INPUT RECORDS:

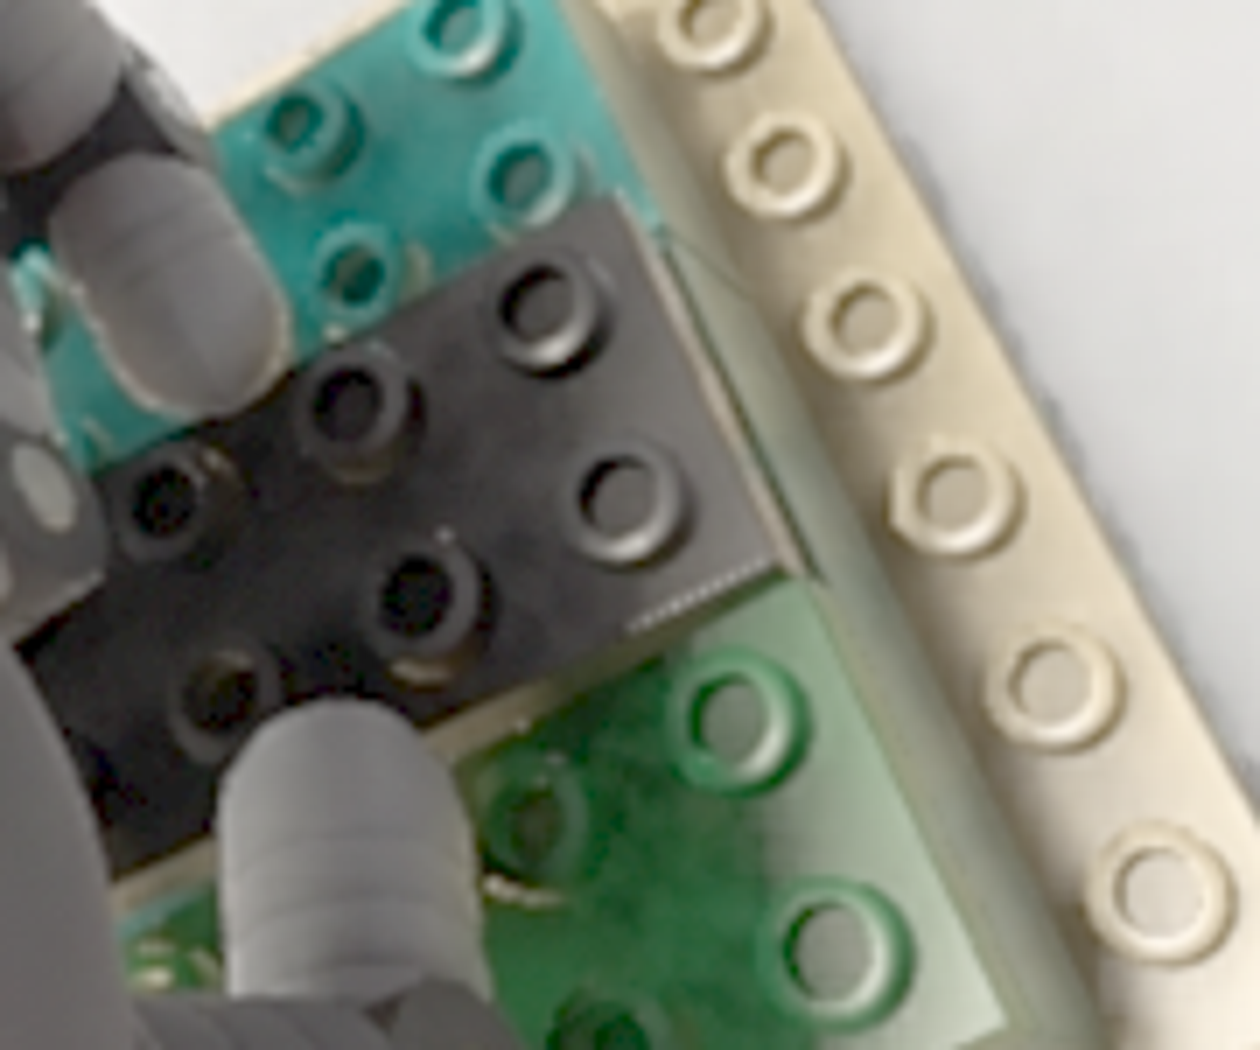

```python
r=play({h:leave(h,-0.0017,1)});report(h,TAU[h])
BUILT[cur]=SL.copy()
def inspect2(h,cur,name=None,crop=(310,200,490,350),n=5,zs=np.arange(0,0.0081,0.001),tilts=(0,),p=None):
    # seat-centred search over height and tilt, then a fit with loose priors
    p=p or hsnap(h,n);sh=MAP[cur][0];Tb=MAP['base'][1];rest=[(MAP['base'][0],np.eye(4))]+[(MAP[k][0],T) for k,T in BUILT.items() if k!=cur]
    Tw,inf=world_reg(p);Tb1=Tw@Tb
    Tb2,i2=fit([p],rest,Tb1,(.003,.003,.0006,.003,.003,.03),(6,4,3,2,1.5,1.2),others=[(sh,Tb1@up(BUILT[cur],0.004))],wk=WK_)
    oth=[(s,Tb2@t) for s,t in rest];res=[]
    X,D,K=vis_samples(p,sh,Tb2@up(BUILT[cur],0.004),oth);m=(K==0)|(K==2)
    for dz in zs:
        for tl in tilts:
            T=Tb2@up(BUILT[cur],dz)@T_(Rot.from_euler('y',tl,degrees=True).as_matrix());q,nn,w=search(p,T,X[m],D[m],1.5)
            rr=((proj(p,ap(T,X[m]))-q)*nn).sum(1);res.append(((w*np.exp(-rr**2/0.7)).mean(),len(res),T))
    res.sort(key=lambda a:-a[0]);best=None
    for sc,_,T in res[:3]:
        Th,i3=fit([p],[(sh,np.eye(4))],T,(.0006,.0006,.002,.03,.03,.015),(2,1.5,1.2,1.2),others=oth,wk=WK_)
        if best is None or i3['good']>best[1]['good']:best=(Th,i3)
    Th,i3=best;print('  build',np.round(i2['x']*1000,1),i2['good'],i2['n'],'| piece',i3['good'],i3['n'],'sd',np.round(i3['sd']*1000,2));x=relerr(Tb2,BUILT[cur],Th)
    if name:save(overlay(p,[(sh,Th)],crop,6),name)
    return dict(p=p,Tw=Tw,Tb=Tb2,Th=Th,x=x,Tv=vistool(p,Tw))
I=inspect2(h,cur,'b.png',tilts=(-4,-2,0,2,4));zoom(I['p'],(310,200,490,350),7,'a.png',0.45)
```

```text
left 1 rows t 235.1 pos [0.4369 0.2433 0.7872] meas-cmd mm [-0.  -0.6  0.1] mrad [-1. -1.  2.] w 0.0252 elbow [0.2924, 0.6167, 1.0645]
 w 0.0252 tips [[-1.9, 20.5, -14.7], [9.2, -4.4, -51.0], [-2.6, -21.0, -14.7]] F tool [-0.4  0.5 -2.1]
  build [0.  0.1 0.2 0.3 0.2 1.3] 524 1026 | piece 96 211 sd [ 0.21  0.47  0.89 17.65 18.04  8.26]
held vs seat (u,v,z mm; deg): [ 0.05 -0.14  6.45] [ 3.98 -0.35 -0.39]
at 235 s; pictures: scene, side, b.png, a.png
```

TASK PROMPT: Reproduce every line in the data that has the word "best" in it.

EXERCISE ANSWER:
    res.sort(key=lambda a:-a[0]);best=None
        if best is None or i3['good']>best[1]['good']:best=(Th,i3)
    Th,i3=best;print('  build',np.round(i2['x']*1000,1),i2['good'],i2['n'],'| piece',i3['good'],i3['n'],'sd',np.round(i3['sd']*1000,2));x=relerr(Tb2,BUILT[cur],Th)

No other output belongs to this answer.